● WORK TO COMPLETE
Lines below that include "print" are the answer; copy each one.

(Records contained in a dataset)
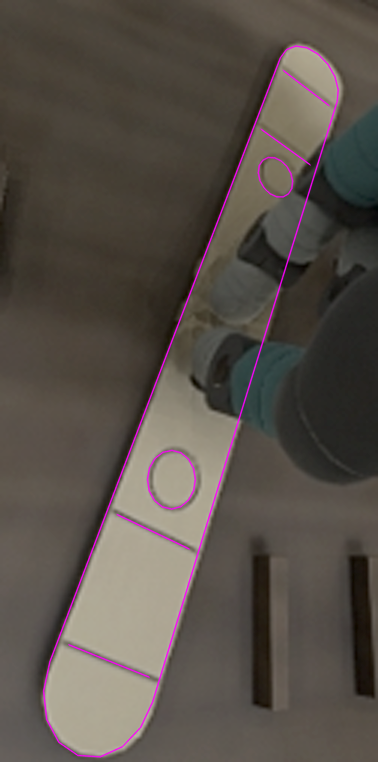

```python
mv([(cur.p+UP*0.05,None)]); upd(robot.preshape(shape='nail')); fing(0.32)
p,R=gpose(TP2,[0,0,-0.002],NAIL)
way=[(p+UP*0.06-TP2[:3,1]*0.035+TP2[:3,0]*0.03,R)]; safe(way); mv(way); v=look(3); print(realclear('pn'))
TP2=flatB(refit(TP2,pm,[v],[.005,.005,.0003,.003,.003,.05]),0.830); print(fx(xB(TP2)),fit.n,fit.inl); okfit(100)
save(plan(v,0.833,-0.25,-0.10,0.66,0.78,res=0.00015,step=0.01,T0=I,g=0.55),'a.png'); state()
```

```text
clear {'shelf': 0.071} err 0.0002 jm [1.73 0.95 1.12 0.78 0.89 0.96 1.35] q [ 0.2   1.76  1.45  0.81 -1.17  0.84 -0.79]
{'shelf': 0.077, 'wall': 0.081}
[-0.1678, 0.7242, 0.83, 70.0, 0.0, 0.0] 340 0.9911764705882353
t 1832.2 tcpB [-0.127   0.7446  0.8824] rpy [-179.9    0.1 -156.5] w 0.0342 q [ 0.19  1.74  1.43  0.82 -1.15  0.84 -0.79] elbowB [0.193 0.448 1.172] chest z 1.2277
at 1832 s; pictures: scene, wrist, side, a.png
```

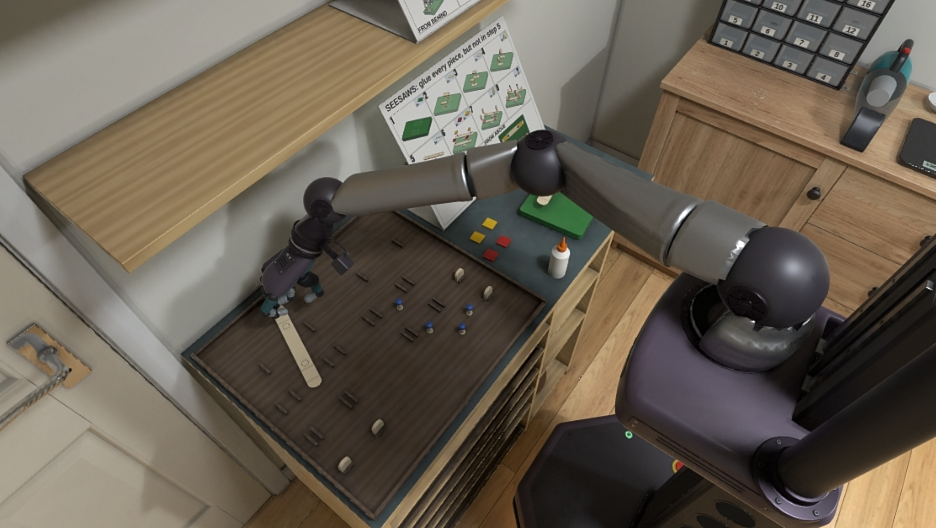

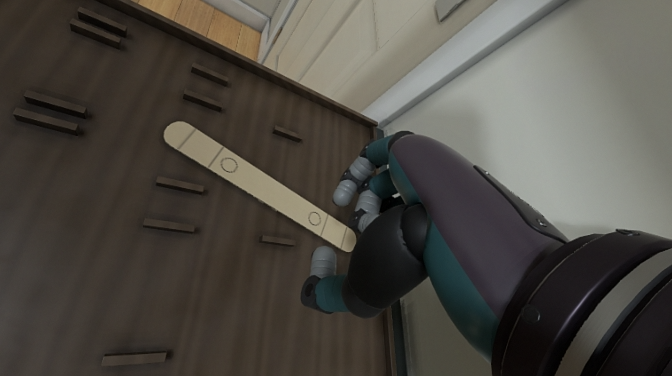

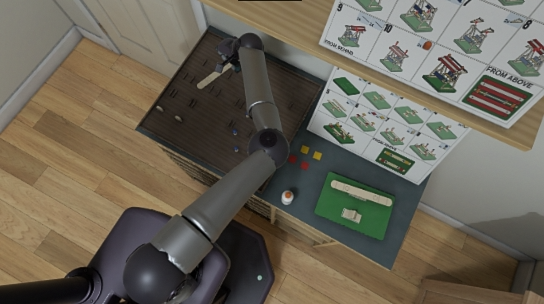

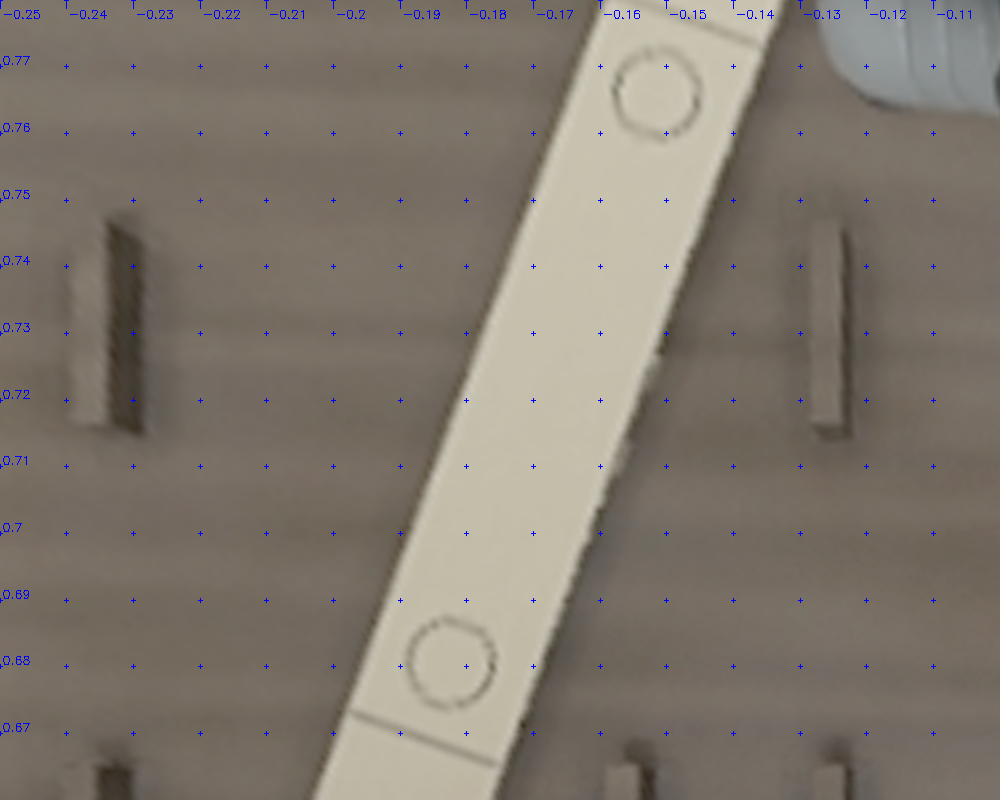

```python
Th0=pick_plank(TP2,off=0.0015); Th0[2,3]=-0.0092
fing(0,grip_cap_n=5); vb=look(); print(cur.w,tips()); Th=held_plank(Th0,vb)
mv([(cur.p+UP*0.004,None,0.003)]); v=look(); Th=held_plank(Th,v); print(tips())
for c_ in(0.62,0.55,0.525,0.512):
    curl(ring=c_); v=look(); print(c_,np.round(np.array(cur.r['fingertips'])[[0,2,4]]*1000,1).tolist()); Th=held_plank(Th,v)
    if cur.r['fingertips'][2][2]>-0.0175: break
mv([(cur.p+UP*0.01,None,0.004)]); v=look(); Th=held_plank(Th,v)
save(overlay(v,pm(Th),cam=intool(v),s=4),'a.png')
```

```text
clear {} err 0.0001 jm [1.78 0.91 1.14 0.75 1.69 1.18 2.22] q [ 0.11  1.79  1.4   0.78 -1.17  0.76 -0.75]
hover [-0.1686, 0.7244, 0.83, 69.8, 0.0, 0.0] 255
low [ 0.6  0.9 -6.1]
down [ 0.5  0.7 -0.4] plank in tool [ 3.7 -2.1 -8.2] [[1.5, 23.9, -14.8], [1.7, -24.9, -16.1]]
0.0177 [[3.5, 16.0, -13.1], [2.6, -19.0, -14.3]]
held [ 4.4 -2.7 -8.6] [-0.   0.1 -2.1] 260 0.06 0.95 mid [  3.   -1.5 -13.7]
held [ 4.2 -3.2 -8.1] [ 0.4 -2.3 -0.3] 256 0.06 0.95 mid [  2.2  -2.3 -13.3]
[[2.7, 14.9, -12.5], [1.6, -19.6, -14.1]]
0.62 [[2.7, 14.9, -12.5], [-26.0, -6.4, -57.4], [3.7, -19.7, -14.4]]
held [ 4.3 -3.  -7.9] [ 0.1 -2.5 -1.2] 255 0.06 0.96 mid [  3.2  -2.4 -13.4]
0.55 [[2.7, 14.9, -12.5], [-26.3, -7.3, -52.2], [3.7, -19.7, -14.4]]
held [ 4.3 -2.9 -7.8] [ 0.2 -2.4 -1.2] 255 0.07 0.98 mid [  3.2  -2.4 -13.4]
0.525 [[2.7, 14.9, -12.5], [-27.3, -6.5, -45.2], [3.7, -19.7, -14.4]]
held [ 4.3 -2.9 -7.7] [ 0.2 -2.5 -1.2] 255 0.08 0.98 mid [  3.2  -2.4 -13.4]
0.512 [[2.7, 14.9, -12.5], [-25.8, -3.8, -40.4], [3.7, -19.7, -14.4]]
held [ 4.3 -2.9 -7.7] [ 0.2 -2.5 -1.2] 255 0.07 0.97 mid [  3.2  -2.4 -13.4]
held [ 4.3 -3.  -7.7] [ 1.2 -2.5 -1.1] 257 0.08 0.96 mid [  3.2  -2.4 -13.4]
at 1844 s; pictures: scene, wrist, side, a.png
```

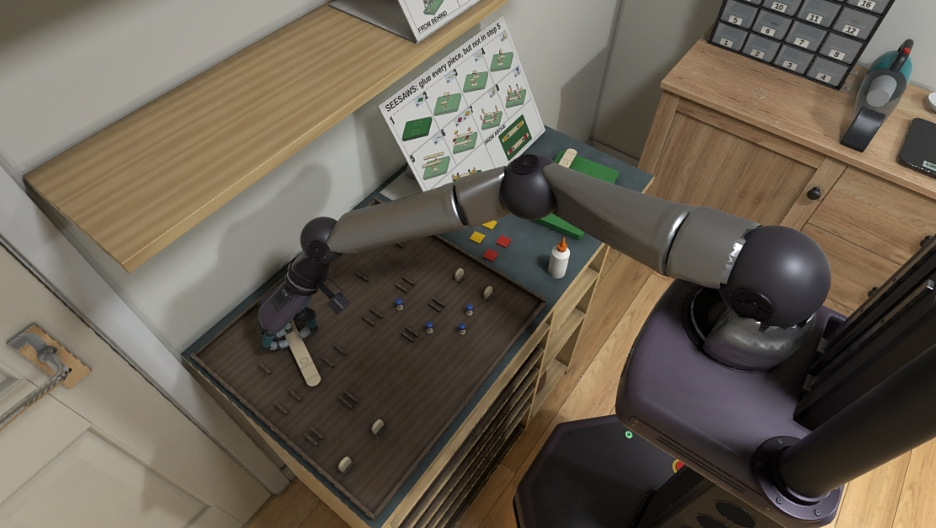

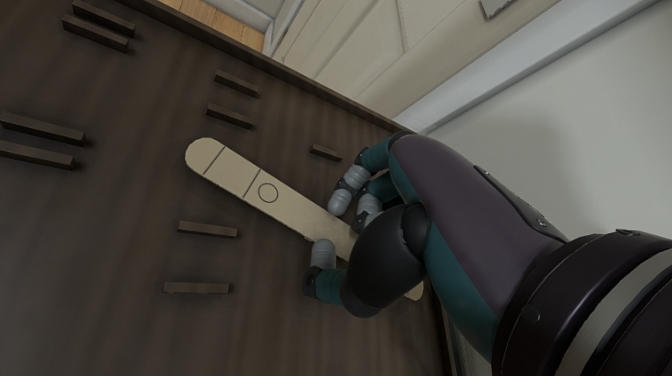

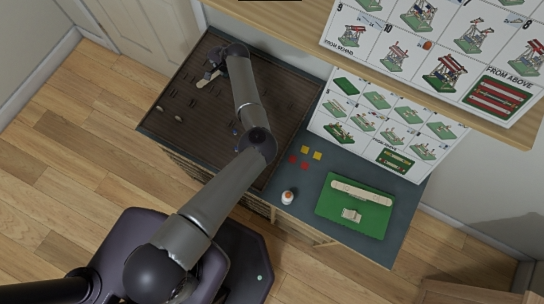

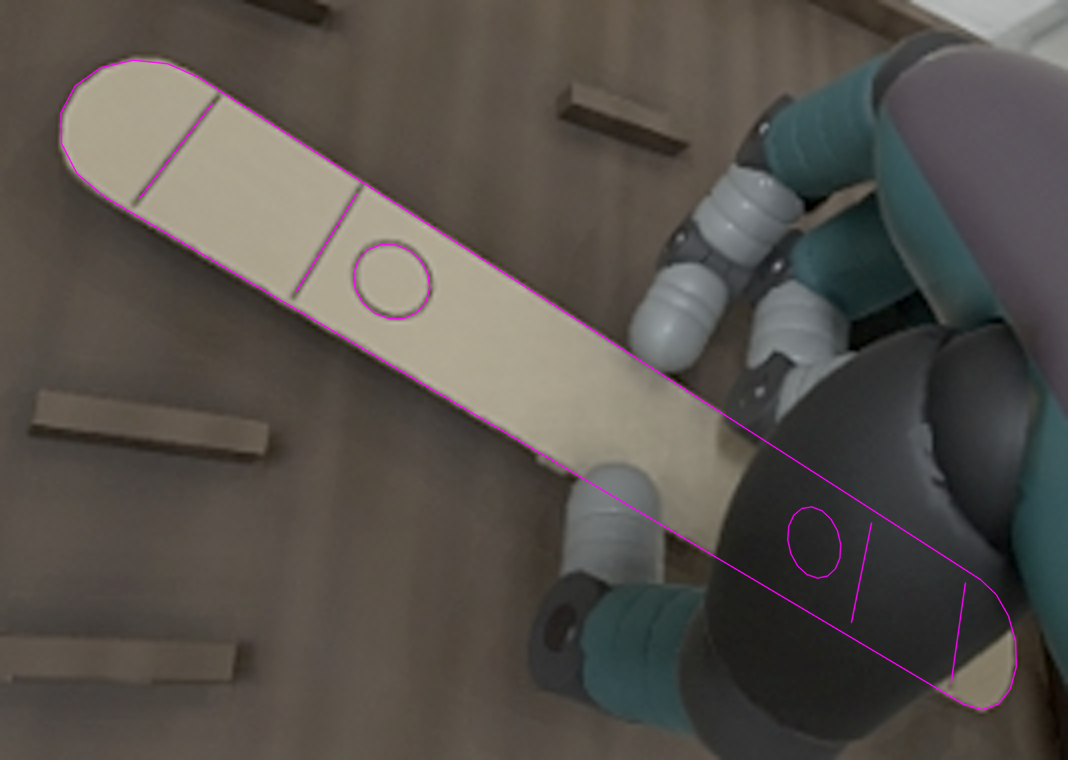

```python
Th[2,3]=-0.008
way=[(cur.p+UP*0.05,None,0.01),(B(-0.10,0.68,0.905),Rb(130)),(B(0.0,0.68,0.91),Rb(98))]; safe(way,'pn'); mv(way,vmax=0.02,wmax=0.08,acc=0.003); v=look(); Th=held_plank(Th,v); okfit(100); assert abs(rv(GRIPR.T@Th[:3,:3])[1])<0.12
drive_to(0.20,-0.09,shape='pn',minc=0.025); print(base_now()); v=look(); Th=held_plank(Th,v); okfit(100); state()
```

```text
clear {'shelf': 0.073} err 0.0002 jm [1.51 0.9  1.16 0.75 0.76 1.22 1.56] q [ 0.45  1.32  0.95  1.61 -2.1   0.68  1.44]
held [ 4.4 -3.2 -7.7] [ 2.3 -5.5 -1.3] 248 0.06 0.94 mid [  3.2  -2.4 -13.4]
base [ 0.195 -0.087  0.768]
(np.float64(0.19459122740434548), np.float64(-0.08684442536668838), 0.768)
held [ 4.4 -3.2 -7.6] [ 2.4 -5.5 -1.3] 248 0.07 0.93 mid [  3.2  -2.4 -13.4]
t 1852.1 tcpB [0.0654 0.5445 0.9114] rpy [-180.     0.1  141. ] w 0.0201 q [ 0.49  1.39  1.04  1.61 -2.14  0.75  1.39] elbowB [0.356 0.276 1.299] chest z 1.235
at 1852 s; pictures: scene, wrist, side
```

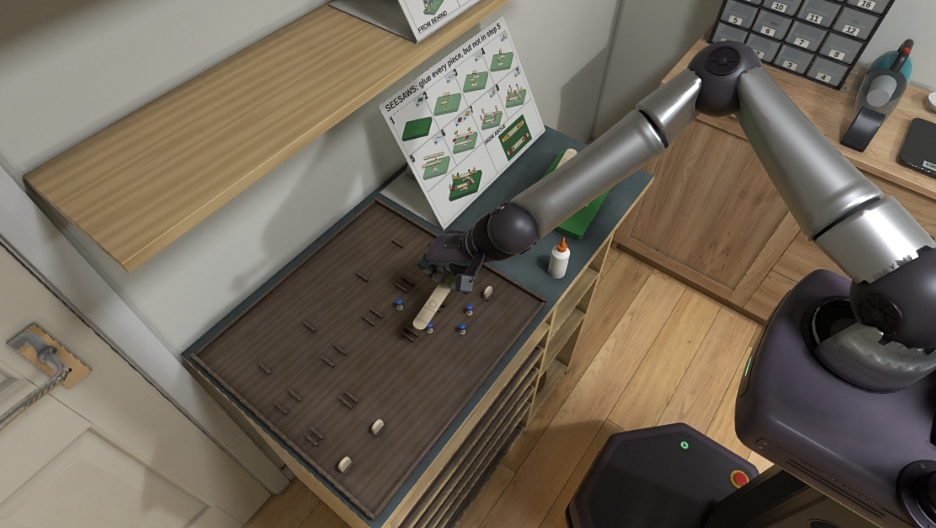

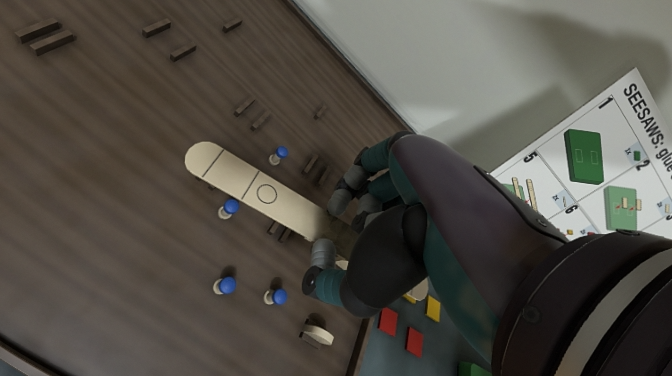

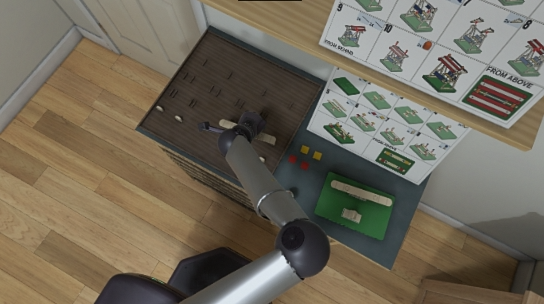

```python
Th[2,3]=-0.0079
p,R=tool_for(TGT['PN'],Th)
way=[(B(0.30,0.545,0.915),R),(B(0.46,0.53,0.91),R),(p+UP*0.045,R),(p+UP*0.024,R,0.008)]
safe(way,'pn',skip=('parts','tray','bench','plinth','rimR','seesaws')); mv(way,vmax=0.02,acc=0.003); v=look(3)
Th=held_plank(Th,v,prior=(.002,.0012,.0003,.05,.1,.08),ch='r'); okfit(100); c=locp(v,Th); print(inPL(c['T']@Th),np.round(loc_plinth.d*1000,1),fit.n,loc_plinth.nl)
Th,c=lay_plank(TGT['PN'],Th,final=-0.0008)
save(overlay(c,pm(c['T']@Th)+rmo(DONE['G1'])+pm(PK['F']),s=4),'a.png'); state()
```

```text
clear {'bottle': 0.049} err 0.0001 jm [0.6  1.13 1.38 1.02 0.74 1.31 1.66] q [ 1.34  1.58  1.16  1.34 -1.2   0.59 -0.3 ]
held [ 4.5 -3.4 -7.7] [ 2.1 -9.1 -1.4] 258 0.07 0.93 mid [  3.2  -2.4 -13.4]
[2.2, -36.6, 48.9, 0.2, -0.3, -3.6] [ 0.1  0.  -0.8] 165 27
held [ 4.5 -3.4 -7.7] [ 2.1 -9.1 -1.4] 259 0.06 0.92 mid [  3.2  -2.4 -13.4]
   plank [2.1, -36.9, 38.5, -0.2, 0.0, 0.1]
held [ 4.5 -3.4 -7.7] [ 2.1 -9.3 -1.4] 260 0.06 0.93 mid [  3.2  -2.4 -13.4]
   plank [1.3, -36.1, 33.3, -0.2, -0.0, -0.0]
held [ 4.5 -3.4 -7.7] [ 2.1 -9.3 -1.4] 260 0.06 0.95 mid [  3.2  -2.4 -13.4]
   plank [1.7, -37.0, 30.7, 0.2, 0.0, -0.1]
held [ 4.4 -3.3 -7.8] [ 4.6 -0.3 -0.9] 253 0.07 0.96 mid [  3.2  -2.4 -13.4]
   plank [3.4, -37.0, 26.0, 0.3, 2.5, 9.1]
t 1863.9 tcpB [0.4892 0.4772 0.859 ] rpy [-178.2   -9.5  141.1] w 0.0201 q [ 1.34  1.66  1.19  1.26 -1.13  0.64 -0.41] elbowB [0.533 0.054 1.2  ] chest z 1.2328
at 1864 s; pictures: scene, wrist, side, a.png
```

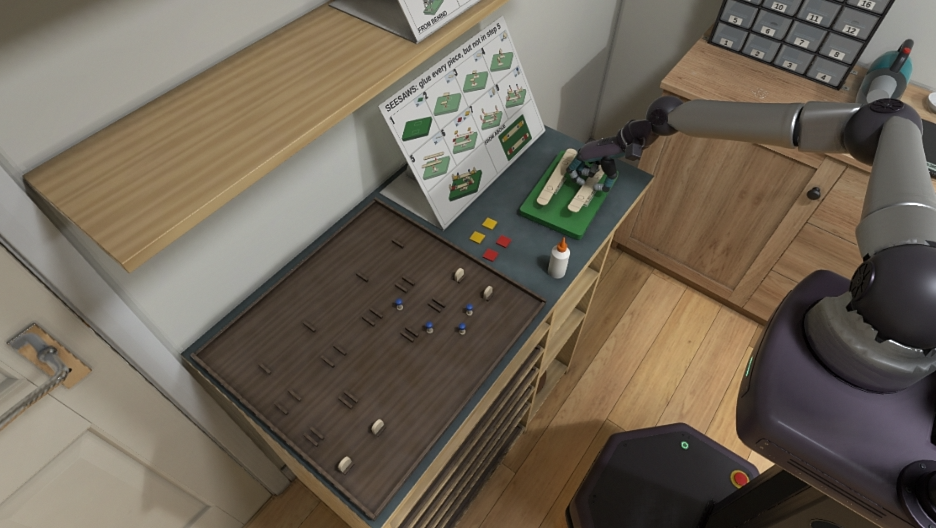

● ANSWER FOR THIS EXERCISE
way=[(p+UP*0.06-TP2[:3,1]*0.035+TP2[:3,0]*0.03,R)]; safe(way); mv(way); v=look(3); print(realclear('pn'))
TP2=flatB(refit(TP2,pm,[v],[.005,.005,.0003,.003,.003,.05]),0.830); print(fx(xB(TP2)),fit.n,fit.inl); okfit(100)
fing(0,grip_cap_n=5); vb=look(); print(cur.w,tips()); Th=held_plank(Th0,vb)
mv([(cur.p+UP*0.004,None,0.003)]); v=look(); Th=held_plank(Th,v); print(tips())
    curl(ring=c_); v=look(); print(c_,np.round(np.array(cur.r['fingertips'])[[0,2,4]]*1000,1).tolist()); Th=held_plank(Th,v)
drive_to(0.20,-0.09,shape='pn',minc=0.025); print(base_now()); v=look(); Th=held_plank(Th,v); okfit(100); state()
Th=held_plank(Th,v,prior=(.002,.0012,.0003,.05,.1,.08),ch='r'); okfit(100); c=locp(v,Th); print(inPL(c['T']@Th),np.round(loc_plinth.d*1000,1),fit.n,loc_plinth.nl)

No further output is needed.